Personalised care that is safe, effective and evidence-based

Personalised

Tailoring care and support to each person's needs has been a longstanding objective for our organisation. We know that everyone is different and that working closely with people, to make even the smallest changes to their care and support, can have a hugely positive impact upon their experience and recovery.

As part of this work we are currently working  to extend the Personalised Care Framework (PCF) approach across all of our services. The PCF outlines a more flexible, responsive and personalised approach to supporting people with mental health needs across community and inpatient services. It requires a shift towards even greater collaboration with each person, and the wider system, in order to deliver tailored care for people, to meet their treatment goals and to agree a personalised care plan that is reviewed regularly. This new approach requires teams to work together across traditional service and organisational boundaries with each person.

An important part of this sharpened focus on personalised care is the development of Patient Reported Outcome Measures (PROMs) and Patient Reported Experience Measures (PREMs).

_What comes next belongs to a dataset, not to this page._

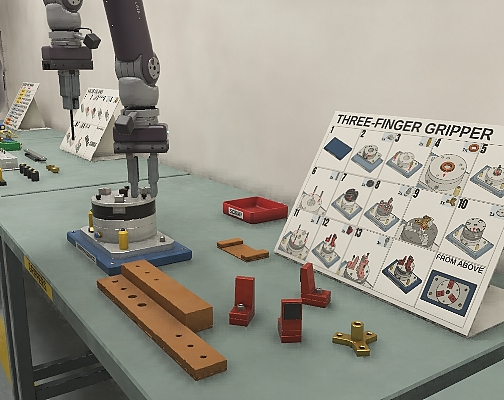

These will deliver measurable feedback, direct from the person using the service, about the impact that the care and treatment has had on their health and wellbeing and their overall experience of the care and support being provided. These will sit alongside feedback from the professional(s) supporting each person, who will record their Clinician Reported Outcome Measures (CROMs).

Safe

As well as delivering care tailored to people's individual needs, we have to do everything possible to ensure that care is safe and based on the best available evidence. This includes reducing or stopping those clinical interventions where there is limited evidence to support their value or impact for individuals and in considering the longer-term harms that may occur when we focus on trying to control and individual's behaviour to reduce short-term risk.

We will continue to focus on seven key safety areas as a touchstone for the care and support that we provide. These are now embedded within our organisation and have delivered important improvements and developments in recent years.

Our seven key areas of safety focus are:

  • Safe, high quality information
  • Safe, just and learning culture
  • Safe from suicide
  • Safe from unnecessary restriction
  • Safe and effective use of medication
  • Sexual safety
  • Safe and effective physical healthcare

We believe that continuing to develop a culture of continuous improvement across everything we do will be pivotal in underpinning the delivery of this strategy.

This requires a Board-to-ward commitment to a quality improvement approach that is advanced enough, through our systems and processes, to highlight areas requiring improvement and that equips all levels of staff with the skills, resources and support they need to undertake quality improvement initiatives as a core component of our clinical services. We must also ensure we have policies and processes that ensure safety and good governance, but also support local clinical innovation, and that we have clinical and professional networks in place to support implementation and the sharing of developments in clinical practice.

We will set clear quality parameters around how we interpret, define and manage the delivery of high quality care - across both frontline and back-office teams. We recognise that making this transition will take time and requires the continuous feedback and involvement of people using our services, carers, staff and partners.

We have made good progress with the implementation of our new Patient Safety Incident Response Framework (PSIRF), which we launched at the end of 2023. PSIRF sets out a fresh approach in the way that the NHS responds to patient safety incidents, aiming to increase the effectiveness of the learning we gather and to improve patient safety in all of our services. It is a key part of the NHS Patient Safety Strategy, which was published in 2019, and aims to help the NHS improve  its understanding of safety by drawing insight
from incidents, outlining how providers should respond and when a patient safety investigation should be conducted. The framework promotes systematic, compassionate and proportionate responses to patient safety incidents, anchored in the principles of openness, fair accountability, learning and continuous improvement - and with the aim of learning how to reduce risk and associated harm.

The evidence on which we develop and improve our services and systems can come from many places. As well as population-based data, research findings, learning from incidents and best practice guidance from sources such as NICE, local evidence of what works  well is also incredibly important, alongside input and feedback from individuals, through channels such as Patient Recorded Outcome Measures (PROMS). All of these sources of evidence together help us to make good clinical decisions.